Youkilis:
I like that story.... Especially the ending.
During the last upland game bird season, I had a few of my friends from the casting club join my wife and I for quail and chukar hunting.
They're shotgunners, my friends are. Serious ones, too. AyA side-by side 28 guage and Beretta 686 serious. My wife did most of her hunting with them and carried her shotgun most of the time.
We'd leave our 20 acre hunting camp which borders the National Forest on two sides, and drive about a mile so so from the gate to the area we like to hunt in. My wife would take off with my two shotgunning pals and the Britainey "Spastical" and they would go there way while I would take an air rifle and my 4 year old daughter and 7 year old son and go my way.
It's nice to hunt with younger eyes. They notice things I might take for granted. Things like pretty rocks. Indian paintbrush blooming with their delicate little orange flowers. Cooper's hawks perched in trees. Clouds that morph into shapes that look like everything from cars to cheeseburgers, at least to them.
Off in the distance, we'd eventually hear the popping of the scatterguns going off as we took our little strolls across the desert. I can't say that I ever came back to the Jeep empty -handed, as I was often carrying one kid or the other after walking them a little too ragged. It's kind of hard to shoot when you've got a four-year old in your arms...........
But the hunt for me isn't about the killing. It is about being in the position to kill. Killing is something I've done plenty of. It is always the low point of the hunt for me, and something that I'd do without if there was some way to eat a quail, cottontail, or chukar without killing first.
Back at the Jeep, with the shotgun-toters with near limits and me often with two worn-out kids and an empty bag, wife and friends all say how sorry they are that I've got these kids "cramping my style" and the wife invariably volunteers to take them on the afternoon hunt.

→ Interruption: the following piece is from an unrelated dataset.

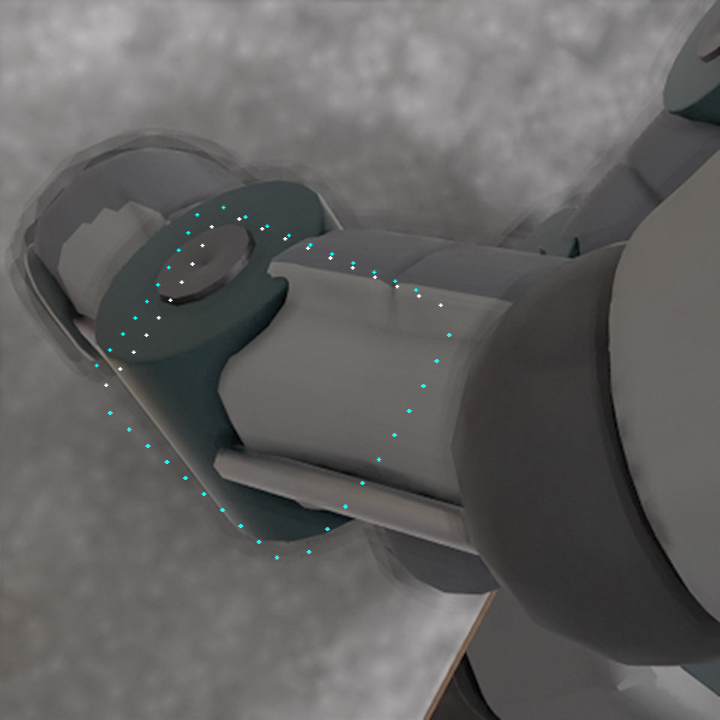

I decline. They don't really cramp my style. Oh, I KNOW I'd get more game without dragging them across the desert slope of the mountains with me. But I also know about the other things I'd miss.
I'd miss those pretty rocks, and those clouds shaped like so many things, and the sense of wonder they express when seeing a Cooper's hawk snatch a quail out of the buckbrush just a few yards from their feet, and those glorious sunsets, with the sky ablaze in hues of orange, purple, and magenta, with my kids falling asleep in my arms, while I sit on some boulder and watch a covey of mountain quail wander by less than 25 yards away, instead of waking them, which I would surely do if I made a move for my rifle that rests in the crook of a deadfall's branches.
Back in camp, I can still call that a successful hunt.